Equilibrium, Kinetic and Thermodynamics Studies of Adsorption of Aniline Blue from Aqueous Media Using Steam-Activated Carbon Prepared from Delonix regia Pod


The adsorption capacity of steam activated carbon prepared from Delonix regia pods SADRC for adsorption of Aniline Blue (AB) from aqueous solution was investigated under various experimental conditions. Batch study was conducted to assess the potential of the activated carbon for the removal of Aniline Blue from aqueous solution. Activated carbon prepared from Delonix regia pods was characterized using Scanning Electron Microscope (SEM) and Fourier Transform Infrared (FTIR) Spectrophotometry before and after adsorption. The FTIR, spectra of SADRC pod before and after Aniline Blue adsorption were compared to study the impact of the Aniline Blue on the activated carbon developed from the Delonix regia pod. The stretching vibration band at 2169.54 cm-1 may be due to strong CN, while the stretching vibration band at around 1580 - 1650 cm-1 may be due to C=C stretching vibration. The bands around 1350 and 426.49 cm-1 are due to C-N and –SO3H group, respectively; this further suggests that some functional groups may be present on the surface of the carbon due to the low temperature of carbonization (300°C) of the adsorbent.

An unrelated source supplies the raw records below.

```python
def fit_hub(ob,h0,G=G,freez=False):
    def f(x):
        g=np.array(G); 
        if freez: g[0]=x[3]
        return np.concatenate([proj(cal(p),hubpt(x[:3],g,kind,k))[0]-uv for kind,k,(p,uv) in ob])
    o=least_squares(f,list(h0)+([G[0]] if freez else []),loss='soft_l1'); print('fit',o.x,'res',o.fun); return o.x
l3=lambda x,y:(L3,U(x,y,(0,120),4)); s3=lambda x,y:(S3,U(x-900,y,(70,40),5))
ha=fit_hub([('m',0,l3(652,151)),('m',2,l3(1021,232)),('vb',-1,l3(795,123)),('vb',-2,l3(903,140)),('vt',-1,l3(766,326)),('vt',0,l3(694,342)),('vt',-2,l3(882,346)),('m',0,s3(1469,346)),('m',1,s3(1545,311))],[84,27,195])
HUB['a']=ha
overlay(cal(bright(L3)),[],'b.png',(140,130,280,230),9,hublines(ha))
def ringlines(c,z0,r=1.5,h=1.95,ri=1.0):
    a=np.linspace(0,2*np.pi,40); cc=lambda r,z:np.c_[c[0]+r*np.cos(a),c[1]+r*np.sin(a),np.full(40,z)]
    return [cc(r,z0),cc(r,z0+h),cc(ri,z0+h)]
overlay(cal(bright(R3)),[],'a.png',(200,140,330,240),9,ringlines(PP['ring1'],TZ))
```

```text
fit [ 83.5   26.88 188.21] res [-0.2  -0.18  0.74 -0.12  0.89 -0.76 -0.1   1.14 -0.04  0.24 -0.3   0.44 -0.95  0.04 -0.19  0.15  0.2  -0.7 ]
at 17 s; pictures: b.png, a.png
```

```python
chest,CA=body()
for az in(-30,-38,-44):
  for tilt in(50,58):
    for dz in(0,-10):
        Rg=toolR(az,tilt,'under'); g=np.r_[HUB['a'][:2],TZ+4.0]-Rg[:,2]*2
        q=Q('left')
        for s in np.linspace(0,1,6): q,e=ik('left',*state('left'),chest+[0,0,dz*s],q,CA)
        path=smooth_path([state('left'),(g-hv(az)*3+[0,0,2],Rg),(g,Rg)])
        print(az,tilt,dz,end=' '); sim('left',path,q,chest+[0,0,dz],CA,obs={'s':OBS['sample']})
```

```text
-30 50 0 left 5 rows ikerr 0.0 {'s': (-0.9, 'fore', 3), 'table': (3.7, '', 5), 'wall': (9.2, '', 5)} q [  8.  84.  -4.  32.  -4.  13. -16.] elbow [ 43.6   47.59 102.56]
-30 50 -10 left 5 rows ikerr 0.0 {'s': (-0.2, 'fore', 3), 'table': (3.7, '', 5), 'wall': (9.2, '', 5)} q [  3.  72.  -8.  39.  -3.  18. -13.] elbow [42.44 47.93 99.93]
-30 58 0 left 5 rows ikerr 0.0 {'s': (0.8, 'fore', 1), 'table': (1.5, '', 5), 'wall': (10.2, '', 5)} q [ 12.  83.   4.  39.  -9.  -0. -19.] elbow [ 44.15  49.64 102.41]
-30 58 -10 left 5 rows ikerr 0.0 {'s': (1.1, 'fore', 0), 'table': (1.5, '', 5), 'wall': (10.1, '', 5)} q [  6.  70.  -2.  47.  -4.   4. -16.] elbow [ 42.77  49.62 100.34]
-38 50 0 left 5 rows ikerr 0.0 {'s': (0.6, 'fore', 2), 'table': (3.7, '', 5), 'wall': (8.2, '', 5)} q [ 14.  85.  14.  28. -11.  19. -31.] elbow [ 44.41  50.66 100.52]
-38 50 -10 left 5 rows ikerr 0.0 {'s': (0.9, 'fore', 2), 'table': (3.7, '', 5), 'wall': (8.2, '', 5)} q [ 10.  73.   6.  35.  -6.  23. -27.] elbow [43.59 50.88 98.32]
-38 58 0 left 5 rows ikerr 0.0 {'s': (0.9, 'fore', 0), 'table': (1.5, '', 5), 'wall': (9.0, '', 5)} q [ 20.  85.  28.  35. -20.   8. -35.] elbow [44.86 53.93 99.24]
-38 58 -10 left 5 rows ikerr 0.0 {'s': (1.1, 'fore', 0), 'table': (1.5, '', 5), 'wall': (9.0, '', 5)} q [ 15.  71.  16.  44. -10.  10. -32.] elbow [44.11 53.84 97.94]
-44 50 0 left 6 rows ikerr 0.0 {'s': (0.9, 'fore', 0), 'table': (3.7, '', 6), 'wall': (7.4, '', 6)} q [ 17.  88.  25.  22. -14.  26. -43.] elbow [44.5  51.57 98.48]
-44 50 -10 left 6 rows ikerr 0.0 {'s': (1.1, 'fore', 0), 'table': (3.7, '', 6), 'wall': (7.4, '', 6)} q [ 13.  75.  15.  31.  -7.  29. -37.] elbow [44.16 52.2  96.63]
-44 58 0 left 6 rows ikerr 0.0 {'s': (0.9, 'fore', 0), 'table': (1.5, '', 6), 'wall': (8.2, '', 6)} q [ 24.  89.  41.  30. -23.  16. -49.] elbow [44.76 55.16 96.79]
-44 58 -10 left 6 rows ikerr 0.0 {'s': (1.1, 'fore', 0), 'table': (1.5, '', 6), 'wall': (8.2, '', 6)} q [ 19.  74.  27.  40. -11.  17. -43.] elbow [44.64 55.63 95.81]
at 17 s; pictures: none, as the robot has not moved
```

Equilibrium isotherm studies were carried out by varying the following four parameters: initial concentration of Aniline Blue dye solution, solution pH and adsorbent dose. The equilibrium data obtained were more fitted to Langmuir than Freundlich isotherm models. The correlation coefficient value (R2) of the pseudo first order kinetics ranged from 0.08 to 0.85 while the R2 of the pseudo second order kinetics ranged from 0.963 to 0.997 at all the temperatures and initial concentrations considered. This suggests that the adsorption kinetics of Aniline Blue onto SADRC can be represented with pseudo second order kinetic model. This study showed that Delonix regia pod could be effectively used as an adsorbent for the removal of Aniline Blue from aqueous solutions over a wide range of concentration and temperature.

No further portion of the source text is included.